Tonight We Riot is published by Means Interactive, the newly minted video games arm of worker-owned leftist media company Means TV. Naomi Burton, who cofounded Means along with Nick Hayes in Detroit, explains that they’re in talks with a number of similarly aligned developers. Means’ deals are structured such that the majority of sales profits go to developers, while Means takes a small percentage. The coop’s profits are then allocated to the next project.
“There hasn’t been a game explicitly about toppling capitalism before,” says Burton. “Seeing those anti-capitalist values that over 50% of young Americans have reflected in a video game makes all of us feel seen and heard, and reminded we’re not alone in the fight for a better future.”
Gaming communities are committed to this vision, too. Socialist Gamers is a community for left-wing gamers to build solidarity and counter far-right gamer culture. “They wanted to carve out a place for leftist video game fans to meet and connect without the toxicity that’s all too prevalent in online gaming culture,” says Leslie, a Boston-based gamer who connected with Socialist Gamers in 2017, and who asked to be identified by her first name. “The industry itself still has a long way to go in terms of being more accessible and less misogynistic, but the themes and messaging that games are sharing with players are getting more and more revolutionary, and I think that’s absolutely a good thing.”
Socialist Gamer staff member Brian, who lives in West Virginia and also asked to be identified by his first name, seeks out releases that align with his left-wing values, but says that while many studios and developers are liberal, most aren’t anti-capitalist. “There’s a large untapped market for leftist ideals to be in video game narratives, but developers are not in any way incentivized to make explicitly leftist games,” he says.
California-based gamer Quinny Cascade is heartened by the visibly radical bent of Tonight We Riot and similar works. “[It] was made for me,” she tells Observer over Twitter DM. “Or rather, it was made for Us. Much of any media’s intellectual, emotional, and social priming is representative of the status quo. Deviating from that formula can genuinely upset people.
“I’m a Native American, Pakistani trans woman with ADHD, and I’m aggressively and empathetically leftist as hell. I’m also angry, loud, and dark skinned. Most things are not created with me in mind… [Tonight We Riot is] no more political than any other game is, it just reflects the voices of the unheard.” Cascade adds, “I think the truth is that most people are anti-capitalist, they just don’t know it yet.”
The lethal and imbalanced conditions forced by COVID-19 are disproportionately impacting communities that were already marginalized and targeted, a pattern that holds true in the gaming community. “Most folks who play video games now are people of color, and almost half are women,” says Leslie. “Essentially, those who have been most affected by COVID-19. The workers who help make our favorite games get laid off while executives are basically unaffected.”

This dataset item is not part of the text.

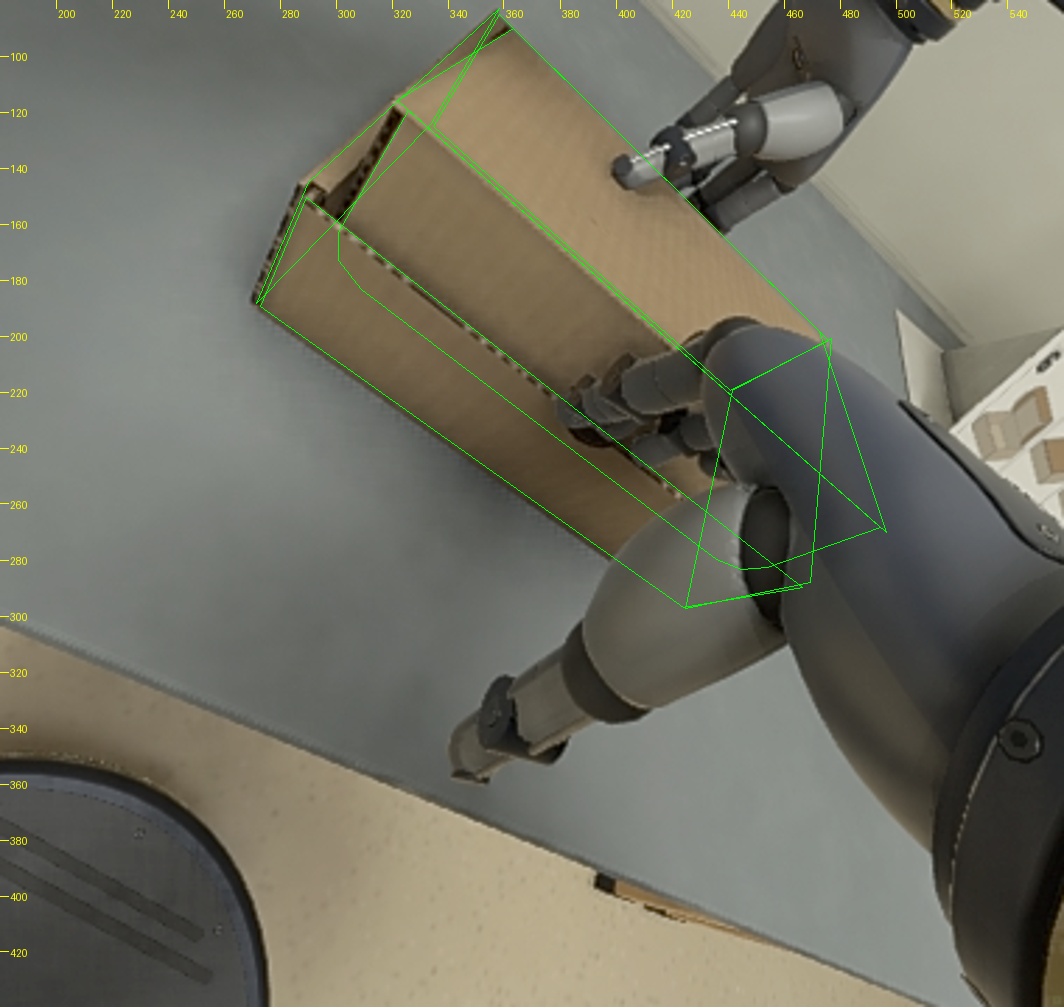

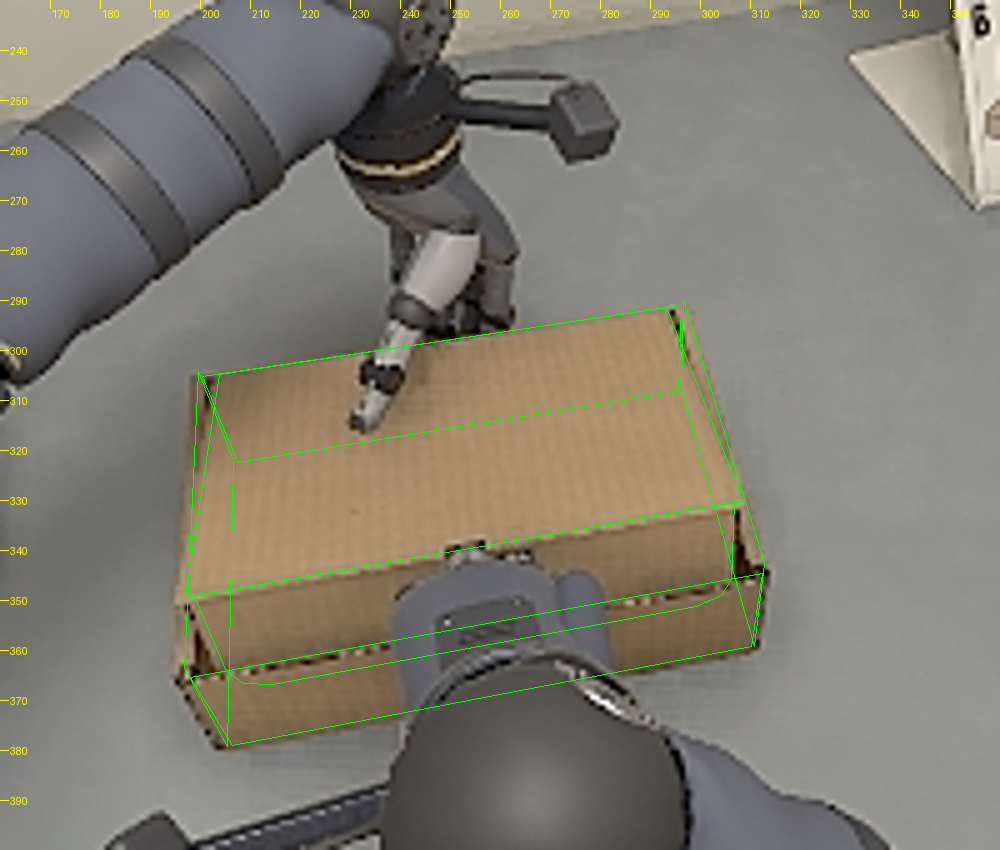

But Leslie also highlights community-building creativity in Animal Crossing and fundraising efforts led by streamers as examples of organizing in the community to counter—or at least mitigate the misery brought on by—the pandemic’s oppressive conditions. Game Workers Unite is an international organization building towards unionizing the game industry, while other worker coops like The Glory Society, founded by Night in the Woods co-creators Bethany Hockenberry and Scott Benson, and Motion Twin continue to create video games that are the product of equitable working conditions.
This mutual support and collectivism, says Anderson, are the only threats posed by Tonight We Riot’s socialism. “A socialist is only threatening those rich people with living at the same level that everyone else already has to live, but improving those conditions to the point that that’s not terrible anymore,” he says. “These aren’t unreasonable demands, these are demands for life.”